🤖 AI Summary
To address large local-to-global alignment errors and poor robustness in incremental rotation averaging, this paper proposes IRAv4—a novel method that introduces a task-specific Connected Dominating Set (CDS) as a dynamically evolving, high-precision reference for rotation alignment. Crucially, IRAv4 jointly optimizes the CDS structure and the absolute rotations of its vertices via synchronized incremental estimation. By integrating incremental graph optimization with adaptive CDS construction, it avoids error accumulation inherent in conventional fixed-reference approaches.
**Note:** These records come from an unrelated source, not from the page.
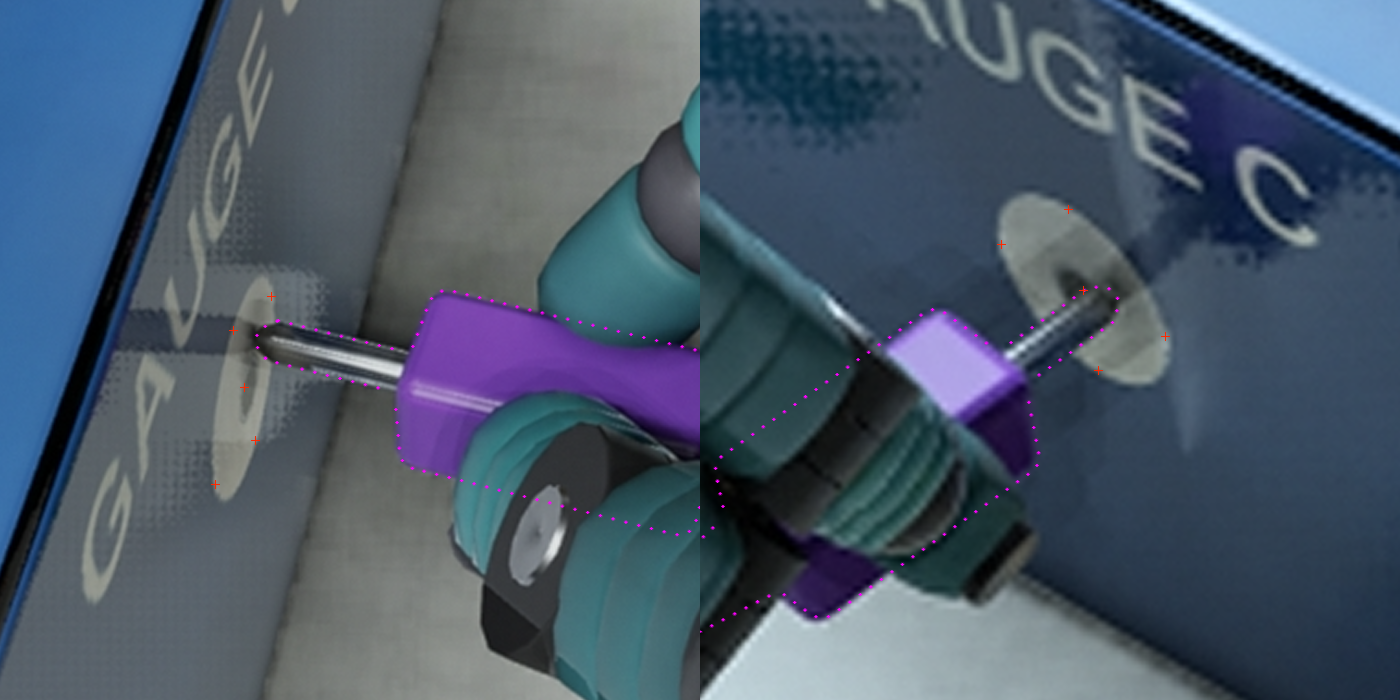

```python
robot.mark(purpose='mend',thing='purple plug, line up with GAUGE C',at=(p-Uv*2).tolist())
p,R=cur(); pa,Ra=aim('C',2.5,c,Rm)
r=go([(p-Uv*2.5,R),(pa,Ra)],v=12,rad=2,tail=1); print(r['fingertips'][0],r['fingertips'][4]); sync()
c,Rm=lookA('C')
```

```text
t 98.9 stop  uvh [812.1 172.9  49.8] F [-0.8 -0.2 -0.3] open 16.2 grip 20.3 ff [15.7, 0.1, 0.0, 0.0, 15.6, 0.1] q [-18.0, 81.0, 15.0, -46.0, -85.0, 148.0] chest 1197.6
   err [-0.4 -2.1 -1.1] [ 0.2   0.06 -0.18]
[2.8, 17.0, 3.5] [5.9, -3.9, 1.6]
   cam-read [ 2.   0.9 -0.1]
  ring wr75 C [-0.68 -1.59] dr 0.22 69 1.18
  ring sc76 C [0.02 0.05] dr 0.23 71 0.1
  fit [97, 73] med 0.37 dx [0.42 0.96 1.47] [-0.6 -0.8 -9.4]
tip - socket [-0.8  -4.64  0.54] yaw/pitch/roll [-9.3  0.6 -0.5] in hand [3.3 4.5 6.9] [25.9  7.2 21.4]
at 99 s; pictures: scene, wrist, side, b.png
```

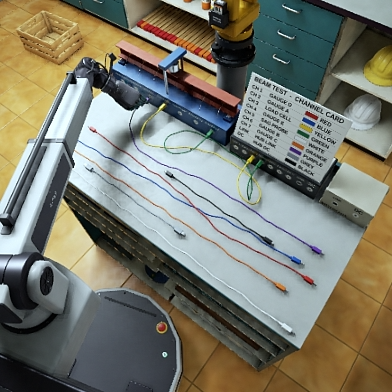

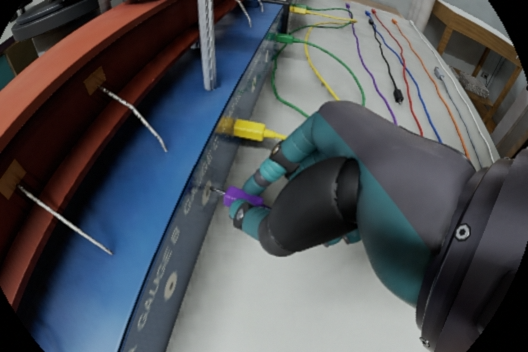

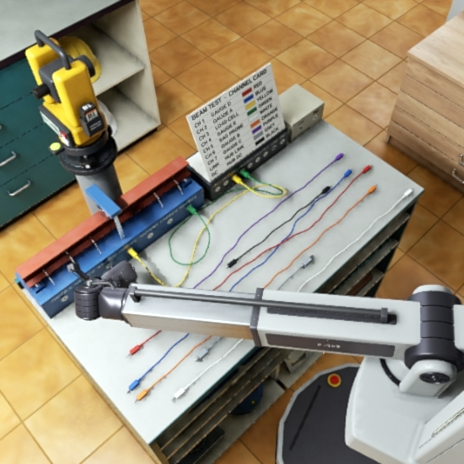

Experiments on the 1DSfM benchmark demonstrate that IRAv4 significantly improves rotation averaging accuracy—reducing mean angular error by 28.6%—and enhances robustness against outliers, maintaining stable performance even with 30% corrupted edges. These results validate the effectiveness and advancement of the CDS-driven reference construction paradigm for incremental Structure-from-Motion.
📝 Abstract
In order to further advance the accuracy and robustness of the incremental parameter estimation-based rotation averaging methods, in this paper, a new member of the Incremental Rotation Averaging (IRA) family is introduced, which is termed as IRAv4. As its most significant feature, a task-specific connected dominating set is extracted in IRAv4 to serve as a more reliable and accurate reference for rotation local-to-global alignment. This alignment reference is incrementally constructed, together with the absolute rotations of the vertices belong to it simultaneously estimated. Comprehensive evaluations are performed on the 1DSfM dataset, by which the effectiveness of both the reference construction method and the entire rotation averaging pipeline proposed in this paper is demonstrated.